Dolev Karazi endured a frightening ride on a Egged bus on Thursday when haredi men tried to force her to move to the back of the bus. – Photo credit: Facebook.com

Karazi said she was considering filing a criminal complaint against those behind the assault. In a conversation about the incident with Israel Hayom, she said that she got on the 319 bus after a day at college to head home to Nes Ziona. She sat in one of the front rows near the driver and during the course of the ride, several ultra-Orthodox men boarded the bus as well. According to Karazi, at one of the stops an elderly haredi man got on the bus, noticed her and demanded that the driver force her to move to the back of the bus.

“I was reading a newspaper and the man, a very old man with white hair, began ordering me to go to the back,” Karazi said. “He said that according to the Halacha [Jewish law] women must sit at the back and called me a ‘shiksa’ [a derogatory term for non-Jewish women], ‘holera’ [literally ‘cholera,’ or vile] and ‘dirty.'”

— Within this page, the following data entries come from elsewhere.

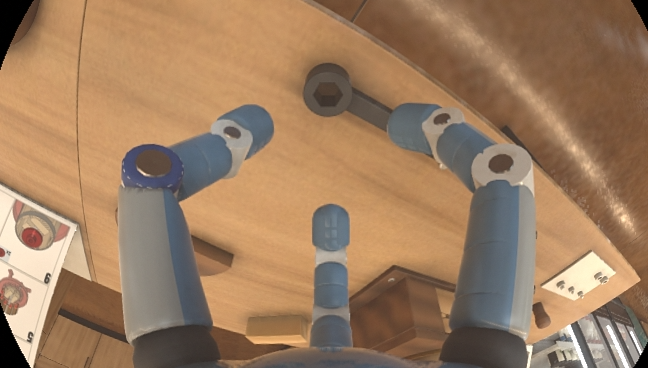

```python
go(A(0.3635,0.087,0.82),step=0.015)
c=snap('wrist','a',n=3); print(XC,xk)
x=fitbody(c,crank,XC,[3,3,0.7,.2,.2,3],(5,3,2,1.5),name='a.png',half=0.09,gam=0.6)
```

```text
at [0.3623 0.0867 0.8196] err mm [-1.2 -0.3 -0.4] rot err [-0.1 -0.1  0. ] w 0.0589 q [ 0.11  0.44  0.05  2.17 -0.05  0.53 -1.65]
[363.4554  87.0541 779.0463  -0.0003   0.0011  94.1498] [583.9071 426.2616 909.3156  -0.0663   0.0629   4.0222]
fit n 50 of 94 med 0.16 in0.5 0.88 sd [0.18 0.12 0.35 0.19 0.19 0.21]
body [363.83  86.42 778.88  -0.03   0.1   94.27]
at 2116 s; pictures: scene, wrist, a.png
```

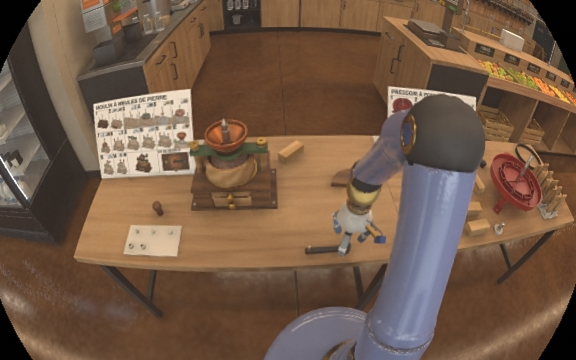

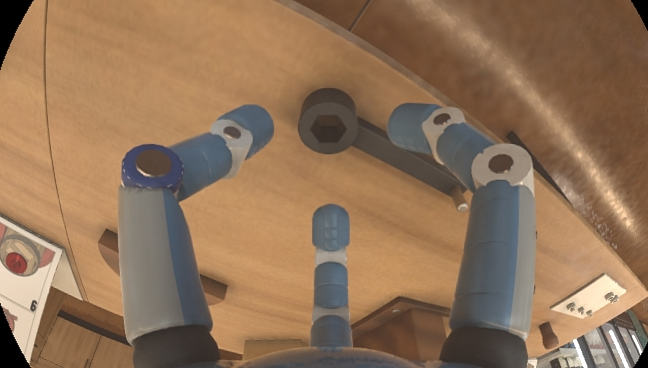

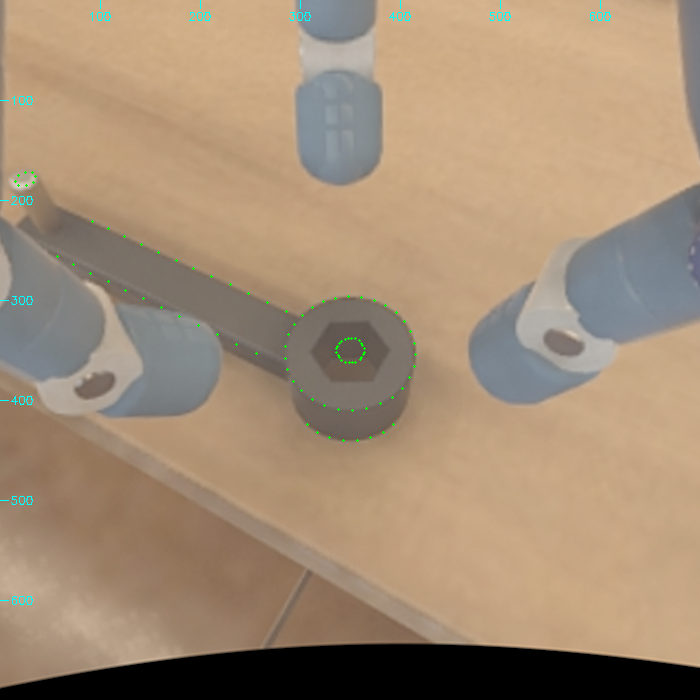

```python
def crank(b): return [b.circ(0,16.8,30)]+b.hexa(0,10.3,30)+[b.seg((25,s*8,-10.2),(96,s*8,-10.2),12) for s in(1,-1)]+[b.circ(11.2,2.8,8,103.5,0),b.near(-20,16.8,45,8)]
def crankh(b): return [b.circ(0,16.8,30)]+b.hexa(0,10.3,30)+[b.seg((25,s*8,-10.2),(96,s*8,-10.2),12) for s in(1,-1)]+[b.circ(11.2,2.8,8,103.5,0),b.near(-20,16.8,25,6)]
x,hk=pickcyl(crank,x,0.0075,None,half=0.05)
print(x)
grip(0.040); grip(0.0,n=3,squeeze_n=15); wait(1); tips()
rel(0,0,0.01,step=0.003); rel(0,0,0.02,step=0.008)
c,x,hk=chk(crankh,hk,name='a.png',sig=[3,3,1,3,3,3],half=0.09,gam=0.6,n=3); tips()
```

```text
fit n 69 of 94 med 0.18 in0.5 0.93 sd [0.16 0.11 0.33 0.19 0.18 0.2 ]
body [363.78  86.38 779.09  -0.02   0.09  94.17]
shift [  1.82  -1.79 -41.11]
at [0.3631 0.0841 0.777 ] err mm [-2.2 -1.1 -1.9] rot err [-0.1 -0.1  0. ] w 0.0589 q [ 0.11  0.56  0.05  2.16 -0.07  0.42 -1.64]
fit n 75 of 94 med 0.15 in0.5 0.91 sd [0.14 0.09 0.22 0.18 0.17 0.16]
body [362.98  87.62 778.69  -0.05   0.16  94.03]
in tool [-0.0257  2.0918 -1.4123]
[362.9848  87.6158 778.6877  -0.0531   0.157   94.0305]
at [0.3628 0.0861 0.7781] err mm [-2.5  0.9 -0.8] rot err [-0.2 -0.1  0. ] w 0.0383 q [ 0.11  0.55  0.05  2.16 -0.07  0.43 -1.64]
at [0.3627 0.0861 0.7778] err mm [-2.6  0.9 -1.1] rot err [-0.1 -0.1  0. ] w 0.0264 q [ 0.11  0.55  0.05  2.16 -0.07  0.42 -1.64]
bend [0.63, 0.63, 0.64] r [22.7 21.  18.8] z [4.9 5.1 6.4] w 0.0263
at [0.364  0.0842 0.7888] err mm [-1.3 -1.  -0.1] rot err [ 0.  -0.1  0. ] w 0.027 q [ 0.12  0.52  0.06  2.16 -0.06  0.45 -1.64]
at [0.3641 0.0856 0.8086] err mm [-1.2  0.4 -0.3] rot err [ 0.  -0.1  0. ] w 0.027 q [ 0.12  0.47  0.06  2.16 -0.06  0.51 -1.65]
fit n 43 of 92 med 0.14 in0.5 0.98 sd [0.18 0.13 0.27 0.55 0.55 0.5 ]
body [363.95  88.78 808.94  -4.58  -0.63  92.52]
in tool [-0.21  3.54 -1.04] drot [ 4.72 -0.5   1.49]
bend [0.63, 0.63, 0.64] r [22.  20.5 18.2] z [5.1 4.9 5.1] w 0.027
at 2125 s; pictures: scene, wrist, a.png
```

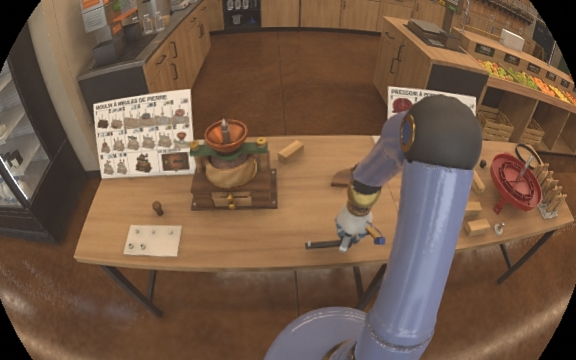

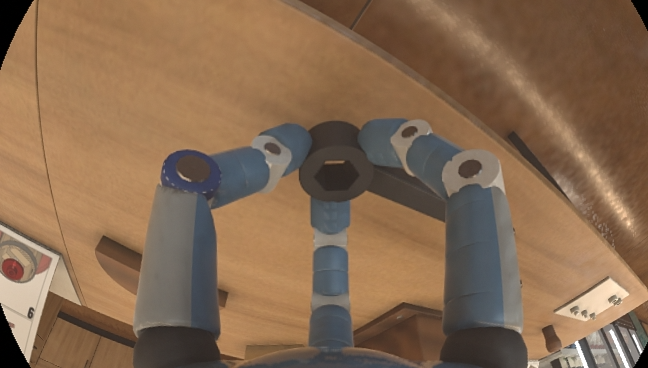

Karazi updated her Facebook page as the incident unfolded. “An old haredi man ordered me to move to the back,” she wrote. “When I replied that I wasn’t interested in doing that, I was shouted, cursed and spat at. I said to myself ‘dear God, it’s Israel in 2012, is this what you meant in your Torah?'”

In the continuation of her real-time update, Karazi wrote, “I stayed at the front of the bus until the end of my ride. The curses became more obscene throughout the incident. The spitting also got worse. The driver said he couldn’t intervene, so I just sat there and remained silent the entire trip.”

Karazi told Israel Hayom that at one point during the incident the haredi men asked the driver to do something about her but the driver said he was not permitted to take any such action. She said she was frightened even though she realized she was not in a life threatening situation.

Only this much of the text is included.